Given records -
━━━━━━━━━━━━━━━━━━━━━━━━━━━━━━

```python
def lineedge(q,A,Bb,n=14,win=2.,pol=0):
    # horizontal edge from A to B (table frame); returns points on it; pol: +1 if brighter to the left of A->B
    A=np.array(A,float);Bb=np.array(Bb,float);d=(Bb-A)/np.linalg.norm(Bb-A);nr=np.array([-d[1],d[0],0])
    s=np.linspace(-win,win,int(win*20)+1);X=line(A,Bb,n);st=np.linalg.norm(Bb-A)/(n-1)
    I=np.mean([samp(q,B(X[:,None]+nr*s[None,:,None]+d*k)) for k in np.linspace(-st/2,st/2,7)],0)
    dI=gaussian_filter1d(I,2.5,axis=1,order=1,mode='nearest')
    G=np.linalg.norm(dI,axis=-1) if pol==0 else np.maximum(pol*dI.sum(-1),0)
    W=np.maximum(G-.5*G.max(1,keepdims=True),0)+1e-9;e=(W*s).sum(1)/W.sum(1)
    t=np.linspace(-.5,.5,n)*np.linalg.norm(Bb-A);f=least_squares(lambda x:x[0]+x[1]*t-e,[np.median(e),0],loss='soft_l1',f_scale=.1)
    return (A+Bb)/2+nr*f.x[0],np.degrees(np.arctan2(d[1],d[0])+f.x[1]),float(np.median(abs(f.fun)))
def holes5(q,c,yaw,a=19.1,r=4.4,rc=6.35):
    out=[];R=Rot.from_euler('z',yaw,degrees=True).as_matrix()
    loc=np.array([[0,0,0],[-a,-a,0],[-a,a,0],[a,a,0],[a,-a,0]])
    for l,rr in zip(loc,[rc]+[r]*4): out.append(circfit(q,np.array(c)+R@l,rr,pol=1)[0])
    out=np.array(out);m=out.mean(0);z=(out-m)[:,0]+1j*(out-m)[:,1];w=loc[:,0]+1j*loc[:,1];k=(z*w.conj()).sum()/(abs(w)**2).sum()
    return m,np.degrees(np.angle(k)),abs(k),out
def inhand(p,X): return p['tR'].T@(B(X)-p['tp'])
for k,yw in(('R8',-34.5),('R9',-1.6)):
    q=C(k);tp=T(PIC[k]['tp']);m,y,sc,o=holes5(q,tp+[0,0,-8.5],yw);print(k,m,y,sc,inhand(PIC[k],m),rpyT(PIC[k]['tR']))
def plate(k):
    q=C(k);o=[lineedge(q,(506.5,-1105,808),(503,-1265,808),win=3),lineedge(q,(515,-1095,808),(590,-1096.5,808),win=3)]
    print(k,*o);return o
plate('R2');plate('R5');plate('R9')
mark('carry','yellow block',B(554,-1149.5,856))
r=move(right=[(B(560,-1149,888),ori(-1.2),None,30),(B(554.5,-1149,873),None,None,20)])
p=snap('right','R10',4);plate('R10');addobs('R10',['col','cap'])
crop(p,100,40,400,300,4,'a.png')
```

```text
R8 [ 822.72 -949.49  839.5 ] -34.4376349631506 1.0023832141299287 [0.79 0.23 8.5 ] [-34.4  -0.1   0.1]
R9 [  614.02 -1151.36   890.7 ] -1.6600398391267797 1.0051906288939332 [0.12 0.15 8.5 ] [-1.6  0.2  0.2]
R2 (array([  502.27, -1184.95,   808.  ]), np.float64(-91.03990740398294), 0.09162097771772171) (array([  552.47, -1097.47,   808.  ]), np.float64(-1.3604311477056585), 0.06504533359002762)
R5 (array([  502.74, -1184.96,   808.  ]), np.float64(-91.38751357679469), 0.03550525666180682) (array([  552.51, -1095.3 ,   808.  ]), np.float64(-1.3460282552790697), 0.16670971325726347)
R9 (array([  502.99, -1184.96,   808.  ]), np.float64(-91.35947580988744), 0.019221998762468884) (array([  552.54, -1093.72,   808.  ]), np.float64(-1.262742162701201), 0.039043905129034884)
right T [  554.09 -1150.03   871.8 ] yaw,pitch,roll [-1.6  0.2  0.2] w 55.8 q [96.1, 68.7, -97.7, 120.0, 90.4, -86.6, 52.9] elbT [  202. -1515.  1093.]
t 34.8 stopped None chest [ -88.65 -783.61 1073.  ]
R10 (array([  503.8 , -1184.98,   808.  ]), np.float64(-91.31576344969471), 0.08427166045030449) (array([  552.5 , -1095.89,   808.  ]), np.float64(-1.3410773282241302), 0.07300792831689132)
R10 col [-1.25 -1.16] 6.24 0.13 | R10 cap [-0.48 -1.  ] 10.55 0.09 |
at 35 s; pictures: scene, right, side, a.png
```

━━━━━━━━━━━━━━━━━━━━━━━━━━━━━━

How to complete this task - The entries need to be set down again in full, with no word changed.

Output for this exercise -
```python
def lineedge(q,A,Bb,n=14,win=2.,pol=0):
    # horizontal edge from A to B (table frame); returns points on it; pol: +1 if brighter to the left of A->B
    A=np.array(A,float);Bb=np.array(Bb,float);d=(Bb-A)/np.linalg.norm(Bb-A);nr=np.array([-d[1],d[0],0])
    s=np.linspace(-win,win,int(win*20)+1);X=line(A,Bb,n);st=np.linalg.norm(Bb-A)/(n-1)
    I=np.mean([samp(q,B(X[:,None]+nr*s[None,:,None]+d*k)) for k in np.linspace(-st/2,st/2,7)],0)
    dI=gaussian_filter1d(I,2.5,axis=1,order=1,mode='nearest')
    G=np.linalg.norm(dI,axis=-1) if pol==0 else np.maximum(pol*dI.sum(-1),0)
    W=np.maximum(G-.5*G.max(1,keepdims=True),0)+1e-9;e=(W*s).sum(1)/W.sum(1)
    t=np.linspace(-.5,.5,n)*np.linalg.norm(Bb-A);f=least_squares(lambda x:x[0]+x[1]*t-e,[np.median(e),0],loss='soft_l1',f_scale=.1)
    return (A+Bb)/2+nr*f.x[0],np.degrees(np.arctan2(d[1],d[0])+f.x[1]),float(np.median(abs(f.fun)))
def holes5(q,c,yaw,a=19.1,r=4.4,rc=6.35):
    out=[];R=Rot.from_euler('z',yaw,degrees=True).as_matrix()
    loc=np.array([[0,0,0],[-a,-a,0],[-a,a,0],[a,a,0],[a,-a,0]])
    for l,rr in zip(loc,[rc]+[r]*4): out.append(circfit(q,np.array(c)+R@l,rr,pol=1)[0])
    out=np.array(out);m=out.mean(0);z=(out-m)[:,0]+1j*(out-m)[:,1];w=loc[:,0]+1j*loc[:,1];k=(z*w.conj()).sum()/(abs(w)**2).sum()
    return m,np.degrees(np.angle(k)),abs(k),out
def inhand(p,X): return p['tR'].T@(B(X)-p['tp'])
for k,yw in(('R8',-34.5),('R9',-1.6)):
    q=C(k);tp=T(PIC[k]['tp']);m,y,sc,o=holes5(q,tp+[0,0,-8.5],yw);print(k,m,y,sc,inhand(PIC[k],m),rpyT(PIC[k]['tR']))
def plate(k):
    q=C(k);o=[lineedge(q,(506.5,-1105,808),(503,-1265,808),win=3),lineedge(q,(515,-1095,808),(590,-1096.5,808),win=3)]
    print(k,*o);return o
plate('R2');plate('R5');plate('R9')
mark('carry','yellow block',B(554,-1149.5,856))
r=move(right=[(B(560,-1149,888),ori(-1.2),None,30),(B(554.5,-1149,873),None,None,20)])
p=snap('right','R10',4);plate('R10');addobs('R10',['col','cap'])
crop(p,100,40,400,300,4,'a.png')
```

```text
R8 [ 822.72 -949.49  839.5 ] -34.4376349631506 1.0023832141299287 [0.79 0.23 8.5 ] [-34.4  -0.1   0.1]
R9 [  614.02 -1151.36   890.7 ] -1.6600398391267797 1.0051906288939332 [0.12 0.15 8.5 ] [-1.6  0.2  0.2]
R2 (array([  502.27, -1184.95,   808.  ]), np.float64(-91.03990740398294), 0.09162097771772171) (array([  552.47, -1097.47,   808.  ]), np.float64(-1.3604311477056585), 0.06504533359002762)
R5 (array([  502.74, -1184.96,   808.  ]), np.float64(-91.38751357679469), 0.03550525666180682) (array([  552.51, -1095.3 ,   808.  ]), np.float64(-1.3460282552790697), 0.16670971325726347)
R9 (array([  502.99, -1184.96,   808.  ]), np.float64(-91.35947580988744), 0.019221998762468884) (array([  552.54, -1093.72,   808.  ]), np.float64(-1.262742162701201), 0.039043905129034884)
right T [  554.09 -1150.03   871.8 ] yaw,pitch,roll [-1.6  0.2  0.2] w 55.8 q [96.1, 68.7, -97.7, 120.0, 90.4, -86.6, 52.9] elbT [  202. -1515.  1093.]
t 34.8 stopped None chest [ -88.65 -783.61 1073.  ]
R10 (array([  503.8 , -1184.98,   808.  ]), np.float64(-91.31576344969471), 0.08427166045030449) (array([  552.5 , -1095.89,   808.  ]), np.float64(-1.3410773282241302), 0.07300792831689132)
R10 col [-1.25 -1.16] 6.24 0.13 | R10 cap [-0.48 -1.  ] 10.55 0.09 |
at 35 s; pictures: scene, right, side, a.png
```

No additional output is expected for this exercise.